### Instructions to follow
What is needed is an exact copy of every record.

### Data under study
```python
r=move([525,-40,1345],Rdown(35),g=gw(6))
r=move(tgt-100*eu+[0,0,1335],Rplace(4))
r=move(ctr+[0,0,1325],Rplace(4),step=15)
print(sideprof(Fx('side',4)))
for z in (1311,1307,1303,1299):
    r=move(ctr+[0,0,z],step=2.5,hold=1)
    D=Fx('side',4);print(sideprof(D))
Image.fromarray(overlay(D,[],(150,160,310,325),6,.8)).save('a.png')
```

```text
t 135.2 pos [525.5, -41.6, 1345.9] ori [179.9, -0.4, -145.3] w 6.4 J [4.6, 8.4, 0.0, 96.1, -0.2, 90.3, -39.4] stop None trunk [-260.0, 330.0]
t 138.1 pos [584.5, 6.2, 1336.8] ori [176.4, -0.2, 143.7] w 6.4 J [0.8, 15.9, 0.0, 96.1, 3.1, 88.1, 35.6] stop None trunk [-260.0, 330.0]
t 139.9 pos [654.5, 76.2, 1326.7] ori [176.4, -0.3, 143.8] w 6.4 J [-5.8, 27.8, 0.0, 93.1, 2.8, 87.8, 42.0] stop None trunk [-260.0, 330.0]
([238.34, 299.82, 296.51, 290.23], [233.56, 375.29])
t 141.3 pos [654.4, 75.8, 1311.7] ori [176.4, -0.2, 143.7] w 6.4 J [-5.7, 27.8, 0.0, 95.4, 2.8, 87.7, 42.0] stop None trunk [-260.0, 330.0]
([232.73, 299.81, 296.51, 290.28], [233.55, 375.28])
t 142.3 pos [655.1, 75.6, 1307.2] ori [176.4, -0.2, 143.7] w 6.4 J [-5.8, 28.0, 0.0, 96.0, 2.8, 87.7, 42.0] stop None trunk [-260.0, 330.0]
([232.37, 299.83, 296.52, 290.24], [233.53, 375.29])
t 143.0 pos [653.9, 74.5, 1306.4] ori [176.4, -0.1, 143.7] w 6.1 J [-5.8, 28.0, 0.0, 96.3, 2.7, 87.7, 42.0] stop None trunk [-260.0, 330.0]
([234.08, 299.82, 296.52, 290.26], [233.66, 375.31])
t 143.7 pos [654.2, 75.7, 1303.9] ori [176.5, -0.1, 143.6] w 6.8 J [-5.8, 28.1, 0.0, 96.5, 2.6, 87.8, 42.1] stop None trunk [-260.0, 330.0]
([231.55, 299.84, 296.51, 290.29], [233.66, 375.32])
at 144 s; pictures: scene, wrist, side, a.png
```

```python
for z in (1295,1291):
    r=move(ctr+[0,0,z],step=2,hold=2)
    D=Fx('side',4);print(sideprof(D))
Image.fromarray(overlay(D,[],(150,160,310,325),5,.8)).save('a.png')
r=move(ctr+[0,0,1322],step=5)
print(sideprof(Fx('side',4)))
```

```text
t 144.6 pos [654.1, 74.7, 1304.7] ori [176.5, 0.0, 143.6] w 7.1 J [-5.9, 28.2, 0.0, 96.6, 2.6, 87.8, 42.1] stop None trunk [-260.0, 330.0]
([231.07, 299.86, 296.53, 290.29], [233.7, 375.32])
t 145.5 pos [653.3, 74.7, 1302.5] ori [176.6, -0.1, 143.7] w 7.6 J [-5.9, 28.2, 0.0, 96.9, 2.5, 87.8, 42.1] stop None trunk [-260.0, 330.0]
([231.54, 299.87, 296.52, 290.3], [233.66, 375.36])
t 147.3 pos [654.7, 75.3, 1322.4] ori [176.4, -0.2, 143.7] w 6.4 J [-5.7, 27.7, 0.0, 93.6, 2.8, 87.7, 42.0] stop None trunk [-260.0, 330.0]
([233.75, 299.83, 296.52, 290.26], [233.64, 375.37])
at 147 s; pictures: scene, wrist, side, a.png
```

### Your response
```python
r=move([525,-40,1345],Rdown(35),g=gw(6))
r=move(tgt-100*eu+[0,0,1335],Rplace(4))
r=move(ctr+[0,0,1325],Rplace(4),step=15)
print(sideprof(Fx('side',4)))
for z in (1311,1307,1303,1299):
    r=move(ctr+[0,0,z],step=2.5,hold=1)
    D=Fx('side',4);print(sideprof(D))
Image.fromarray(overlay(D,[],(150,160,310,325),6,.8)).save('a.png')
```

```text
t 135.2 pos [525.5, -41.6, 1345.9] ori [179.9, -0.4, -145.3] w 6.4 J [4.6, 8.4, 0.0, 96.1, -0.2, 90.3, -39.4] stop None trunk [-260.0, 330.0]
t 138.1 pos [584.5, 6.2, 1336.8] ori [176.4, -0.2, 143.7] w 6.4 J [0.8, 15.9, 0.0, 96.1, 3.1, 88.1, 35.6] stop None trunk [-260.0, 330.0]
t 139.9 pos [654.5, 76.2, 1326.7] ori [176.4, -0.3, 143.8] w 6.4 J [-5.8, 27.8, 0.0, 93.1, 2.8, 87.8, 42.0] stop None trunk [-260.0, 330.0]
([238.34, 299.82, 296.51, 290.23], [233.56, 375.29])
t 141.3 pos [654.4, 75.8, 1311.7] ori [176.4, -0.2, 143.7] w 6.4 J [-5.7, 27.8, 0.0, 95.4, 2.8, 87.7, 42.0] stop None trunk [-260.0, 330.0]
([232.73, 299.81, 296.51, 290.28], [233.55, 375.28])
t 142.3 pos [655.1, 75.6, 1307.2] ori [176.4, -0.2, 143.7] w 6.4 J [-5.8, 28.0, 0.0, 96.0, 2.8, 87.7, 42.0] stop None trunk [-260.0, 330.0]
([232.37, 299.83, 296.52, 290.24], [233.53, 375.29])
t 143.0 pos [653.9, 74.5, 1306.4] ori [176.4, -0.1, 143.7] w 6.1 J [-5.8, 28.0, 0.0, 96.3, 2.7, 87.7, 42.0] stop None trunk [-260.0, 330.0]
([234.08, 299.82, 296.52, 290.26], [233.66, 375.31])
t 143.7 pos [654.2, 75.7, 1303.9] ori [176.5, -0.1, 143.6] w 6.8 J [-5.8, 28.1, 0.0, 96.5, 2.6, 87.8, 42.1] stop None trunk [-260.0, 330.0]
([231.55, 299.84, 296.51, 290.29], [233.66, 375.32])
at 144 s; pictures: scene, wrist, side, a.png
```

```python
for z in (1295,1291):
    r=move(ctr+[0,0,z],step=2,hold=2)
    D=Fx('side',4);print(sideprof(D))
Image.fromarray(overlay(D,[],(150,160,310,325),5,.8)).save('a.png')
r=move(ctr+[0,0,1322],step=5)
print(sideprof(Fx('side',4)))
```

```text
t 144.6 pos [654.1, 74.7, 1304.7] ori [176.5, 0.0, 143.6] w 7.1 J [-5.9, 28.2, 0.0, 96.6, 2.6, 87.8, 42.1] stop None trunk [-260.0, 330.0]
([231.07, 299.86, 296.53, 290.29], [233.7, 375.32])
t 145.5 pos [653.3, 74.7, 1302.5] ori [176.6, -0.1, 143.7] w 7.6 J [-5.9, 28.2, 0.0, 96.9, 2.5, 87.8, 42.1] stop None trunk [-260.0, 330.0]
([231.54, 299.87, 296.52, 290.3], [233.66, 375.36])
t 147.3 pos [654.7, 75.3, 1322.4] ori [176.4, -0.2, 143.7] w 6.4 J [-5.7, 27.7, 0.0, 93.6, 2.8, 87.7, 42.0] stop None trunk [-260.0, 330.0]
([233.75, 299.83, 296.52, 290.26], [233.64, 375.37])
at 147 s; pictures: scene, wrist, side, a.png
```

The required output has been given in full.